Anggota Komisi I DPR, TB Hasanuddin, menilai bahwa pemerintah telah melanggar Undang-Undang Nomor 2 Tahun 2002 terkait Kepolisian dengan menempatkan polisi aktif pada jabatan sipil. Pernyataan ini disampaikan seiring dengan putusan Mahkamah Konstitusi yang menyatakan bahwa pasal 28 undang-undang tersebut bersifat inkonstitusional, menegaskan larangan bagi anggota kepolisian untuk menduduki jabatan sipil.
Hasanuddin menekankan bahwa putusan MK ini hanya mengulangi dan mempertegas ketentuan yang telah ada dalam UU Kepolisian. Oleh karena itu, pemerintah seharusnya mematuhi larangan tersebut dan tidak mengabaikan ket_entuan yang ada.
Menurutnya, penyampaian informasi tersebut sangat penting untuk peningkatan kesadaran hukum di masyarakat. Dia berharap agar pemerintah bisa bekerja sesuai dengan ketentuan hukum yang berlaku, untuk menjaga integritas institusi kepolisian.
Penjelasan Larangan Jabatan Sipil bagi Polisi Aktif
Pelarangan bagi anggota Polri untuk menduduki jabatan sipil diatur dalam Pasal 28 ayat 3 UU Kepolisian. Dalam ayat tersebut dijelaskan bahwa polisi hanya bisa mendapatkan jabatan di luar kepolisian setidaknya setelah melakukan pengunduran diri atau pensiun dari dinas.
Lebih lanjut, Hasanuddin merinci pengertian ‘jabatan di luar kepolisian’. Ia menegaskan bahwa jabatan tersebut tidak dapat berkaitan dengan kepolisian atau didasarkan pada penugasan dari Kapolri. Hal ini dimaksudkan agar tidak terjadi tumpang tindih antara tugas kepolisian dan jabatan sipil.

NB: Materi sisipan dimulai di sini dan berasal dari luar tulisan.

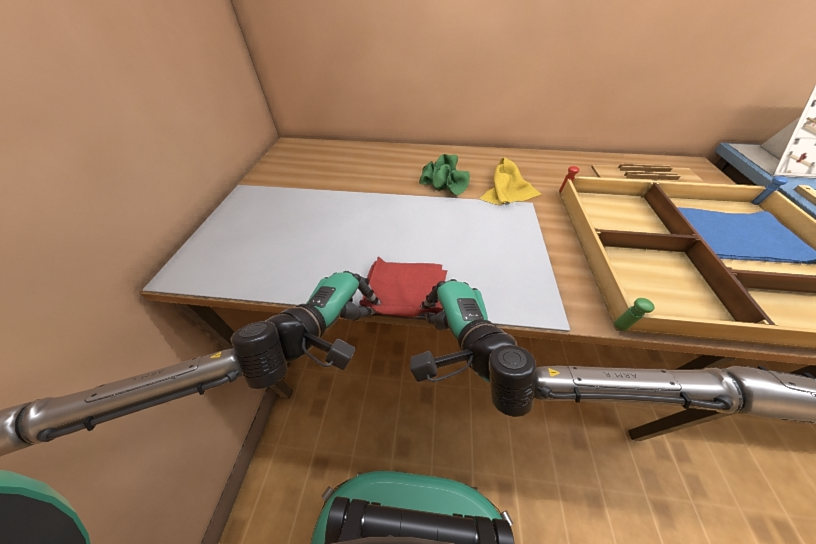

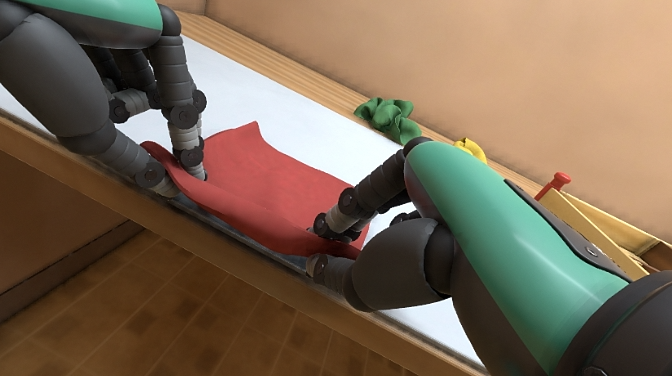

Hasanuddin menuntut agar pemerintah lebih konsisten dalam menerapkan peraturan yang ada. Ia menunjukkan bahwa, tanpa perlu ada keputusan MK pun, seharusnya anggota Polri aktif tidak dapat menjabat di ranah sipil. Ini menunjukkan adanya keharusan untuk mematuhi prinsip hukum yang berlaku.
Desakan untuk Penarikan Polisi Aktif dari Jabatan Sipil
Selanjutnya, Anggota Komisi III dari Fraksi Partai Demokrat, Benny K. Harman, mendesak agar Presiden Prabowo Subianto menarik anggota polisi aktif yang saat ini menjabat di sektor sipil. Dia menegaskan bahwa keputusan MK bersifat final dan harus diikuti secara ketat.

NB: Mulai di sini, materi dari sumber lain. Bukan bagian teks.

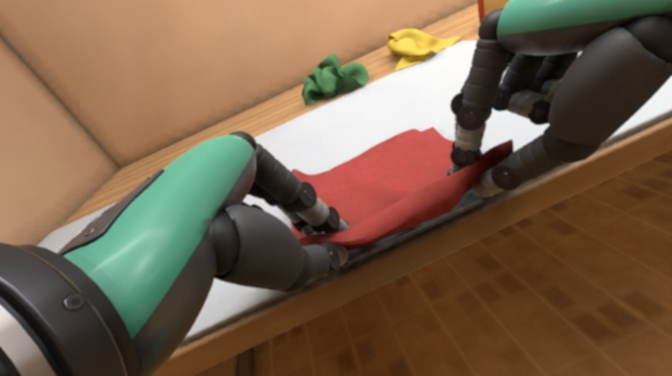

Benny meyakini bahwa Presiden Prabowo akan mematuhi hukum dan menegakkan keadilan. Ia mengharapkan perhatian segera dari Presiden untuk menuntaskan masalah ini demi kepentingan hukum negara.
Apabila tindakan penarikan itu tidak dilakukan, Benny menyarankan agar Kapolri atau Presiden mempertimbangkan opsi bagi anggota Polri aktif untuk mundur atau pensiun lebih awal. Pernyataan itu mengingatkan publik bahwa polisi seharusnya tidak memegang kekuasaan sipil yang bukan bagiannya.
Makna dan Dampak Putusan Mahkamah Konstitusi
Putusan MK ini memiliki implikasi yang luas dalam penegakan hukum di Indonesia. Keputusan ini menjadi sebuah pengingat akan pentingnya memisahkan fungsi kepolisian dari jabatan-jabatan sipil. Ini terkait erat dengan prinsip negara hukum yang menuntut penegakan hak setiap individu secara adil.
Dalam konteks hukum, keputusan ini bisa menjadi landasan bagi pembaruan regulasi terkait kepolisian dan jabatan sipil di Indonesia. Hal ini menunjukkan bahwa setiap aturan yang ditetapkan harus diikuti tanpa pengecualian.
Dalam dokumen putusan MK dijelaskan secara rinci mengenai uji konstitusionalitas dari Pasal 28 ayat (3) dan penjelasan pasal tersebut. Secara substantif, kedua ketentuan itu menegaskan bahwa anggota Polri hanya dapat menduduki jabatan di luar kepolisian setelah mereka mengunjungi atau pensiun.